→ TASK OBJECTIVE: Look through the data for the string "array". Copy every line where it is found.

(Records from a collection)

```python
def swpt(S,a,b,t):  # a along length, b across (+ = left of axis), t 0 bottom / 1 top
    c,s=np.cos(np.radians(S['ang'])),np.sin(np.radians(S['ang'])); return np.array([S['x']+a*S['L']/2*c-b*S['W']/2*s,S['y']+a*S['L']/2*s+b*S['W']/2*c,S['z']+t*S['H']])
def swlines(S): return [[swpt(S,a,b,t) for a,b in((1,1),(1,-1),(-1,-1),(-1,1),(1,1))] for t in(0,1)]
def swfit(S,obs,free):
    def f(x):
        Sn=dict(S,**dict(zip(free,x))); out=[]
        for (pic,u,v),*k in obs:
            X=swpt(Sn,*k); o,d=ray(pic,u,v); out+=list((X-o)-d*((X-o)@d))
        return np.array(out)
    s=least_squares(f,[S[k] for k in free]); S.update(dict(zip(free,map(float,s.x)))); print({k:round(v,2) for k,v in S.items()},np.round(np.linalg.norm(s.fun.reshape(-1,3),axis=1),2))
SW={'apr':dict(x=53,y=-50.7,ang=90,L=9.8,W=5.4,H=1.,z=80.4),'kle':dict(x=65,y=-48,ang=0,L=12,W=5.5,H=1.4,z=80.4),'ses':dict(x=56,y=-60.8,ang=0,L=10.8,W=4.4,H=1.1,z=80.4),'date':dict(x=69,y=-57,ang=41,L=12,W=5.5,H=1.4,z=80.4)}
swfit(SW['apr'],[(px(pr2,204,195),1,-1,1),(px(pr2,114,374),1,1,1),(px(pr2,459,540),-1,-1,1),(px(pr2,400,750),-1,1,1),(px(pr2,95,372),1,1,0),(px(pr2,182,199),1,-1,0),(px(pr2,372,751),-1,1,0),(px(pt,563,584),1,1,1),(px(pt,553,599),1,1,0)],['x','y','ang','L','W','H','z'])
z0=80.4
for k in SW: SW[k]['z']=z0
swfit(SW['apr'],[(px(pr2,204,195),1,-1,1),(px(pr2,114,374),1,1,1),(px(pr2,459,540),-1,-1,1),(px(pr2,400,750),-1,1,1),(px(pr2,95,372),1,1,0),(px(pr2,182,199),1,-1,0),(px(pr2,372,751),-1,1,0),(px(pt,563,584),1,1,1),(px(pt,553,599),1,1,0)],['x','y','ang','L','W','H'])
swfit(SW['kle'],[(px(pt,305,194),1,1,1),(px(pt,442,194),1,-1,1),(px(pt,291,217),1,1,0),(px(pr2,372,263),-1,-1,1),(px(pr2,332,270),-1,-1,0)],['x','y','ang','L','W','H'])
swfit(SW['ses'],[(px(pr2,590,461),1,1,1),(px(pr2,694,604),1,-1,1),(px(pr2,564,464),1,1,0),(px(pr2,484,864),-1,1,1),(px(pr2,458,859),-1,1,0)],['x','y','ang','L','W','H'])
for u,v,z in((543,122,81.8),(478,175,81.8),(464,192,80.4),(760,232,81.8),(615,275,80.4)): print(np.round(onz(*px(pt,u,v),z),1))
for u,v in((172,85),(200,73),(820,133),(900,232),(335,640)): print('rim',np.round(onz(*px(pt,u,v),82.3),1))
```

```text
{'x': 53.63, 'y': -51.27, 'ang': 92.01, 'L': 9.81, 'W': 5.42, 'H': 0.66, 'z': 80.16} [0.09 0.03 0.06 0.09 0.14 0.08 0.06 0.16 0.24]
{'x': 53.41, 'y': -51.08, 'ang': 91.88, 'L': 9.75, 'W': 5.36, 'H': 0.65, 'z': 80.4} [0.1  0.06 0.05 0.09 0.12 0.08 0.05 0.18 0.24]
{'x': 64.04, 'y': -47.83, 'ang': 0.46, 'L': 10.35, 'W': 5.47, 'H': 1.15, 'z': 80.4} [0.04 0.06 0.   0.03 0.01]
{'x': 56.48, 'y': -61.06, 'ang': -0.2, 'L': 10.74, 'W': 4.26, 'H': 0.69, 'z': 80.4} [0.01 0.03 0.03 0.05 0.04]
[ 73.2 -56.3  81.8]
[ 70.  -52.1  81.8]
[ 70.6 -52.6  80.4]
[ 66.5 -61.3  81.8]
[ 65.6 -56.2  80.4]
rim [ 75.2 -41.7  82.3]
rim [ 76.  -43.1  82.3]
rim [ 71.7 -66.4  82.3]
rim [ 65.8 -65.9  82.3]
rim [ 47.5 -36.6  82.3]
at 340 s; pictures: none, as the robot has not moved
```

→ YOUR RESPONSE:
    c,s=np.cos(np.radians(S['ang'])),np.sin(np.radians(S['ang'])); return np.array([S['x']+a*S['L']/2*c-b*S['W']/2*s,S['y']+a*S['L']/2*s+b*S['W']/2*c,S['z']+t*S['H']])
        return np.array(out)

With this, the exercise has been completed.